Печаль в том, что клетки просматриваются насквозь, и мимо них вечно снуют люди. Я бы перекинулась в жучка и наслаждалась свободой, не будь я постоянно на виду. Приходится покорно отбывать наказание в облике паренька в серой тунике, и это меня несколько злит. Я – сущность, а сущности не должны покоряться людям. По крайней мере, вопреки собственному желанию. Я сижу на крепких шершавых досках, уткнувшись лбом в холодные грубые прутья, и злюсь на Хальданара. Он решил, что ему дозволено обращаться со мной так, как господин обращается со слугой, и это его ошибка. Я могу носить серую тунику без белья и чистить котелки на кухне, пока такова моя игра, но я никогда не стану ни слугой, ни человеком по-настоящему.

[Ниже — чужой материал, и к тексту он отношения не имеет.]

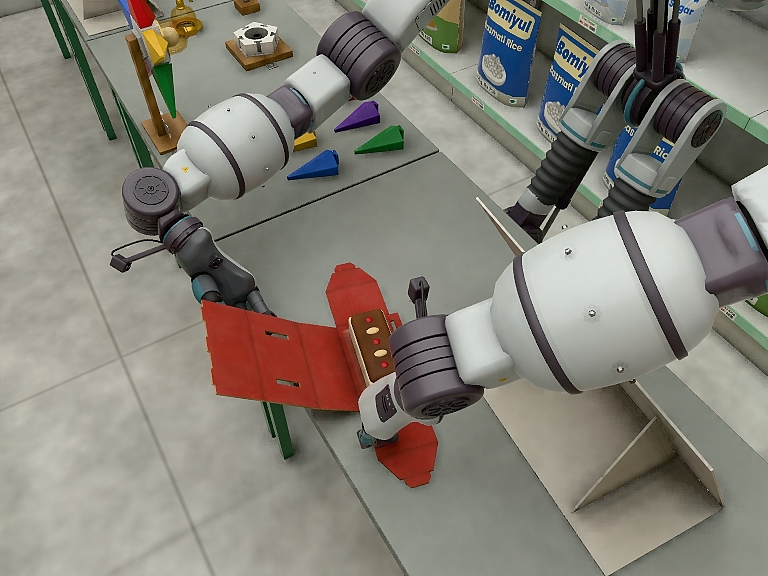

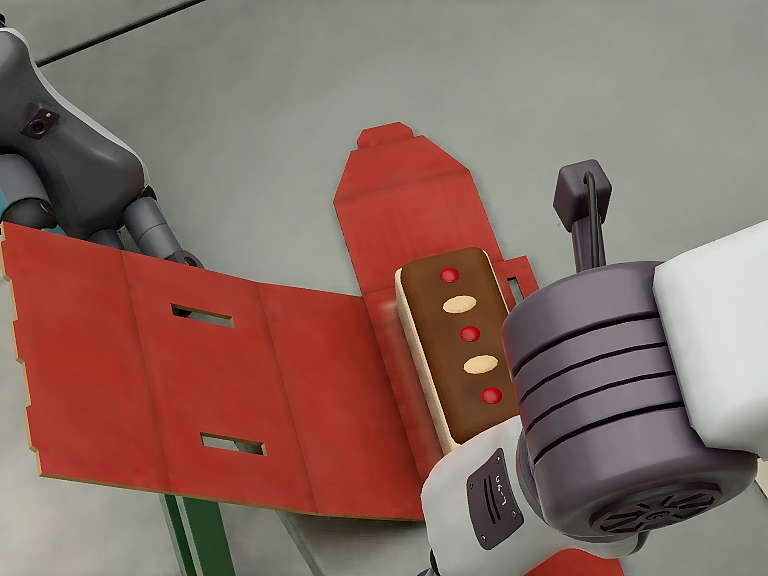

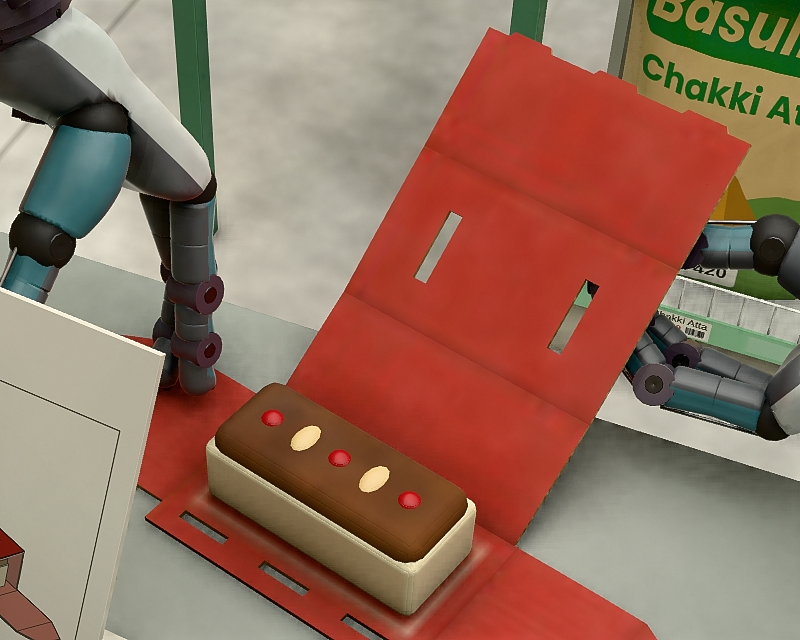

Первые сутки взаперти я беспрерывно злилась. Меня раздражало поскрипывание цепей над головой, вызываемое малейшим моим движением, раздражало пыхтение слуг, таскавших тяжелые ведра с водой и чаны с горячим супом, раздражала болтовня адептов, суетливо пробегающих мимо. Когда жрецы видят суетливых адептов, они бьют их арапником по плечам, требуя разгуливать степенно и разговаривать с достоинством. Эти ученики совсем не чувствуют гордости, положенной им по праву рождения в высоких жреческих домах, не умеют кичиться, как надлежит. Возможно, это оттого, что их селят в каменных каморках, кормят пшенной похлебкой, заставляют ходить без штанов, и бьют арапником по плечам.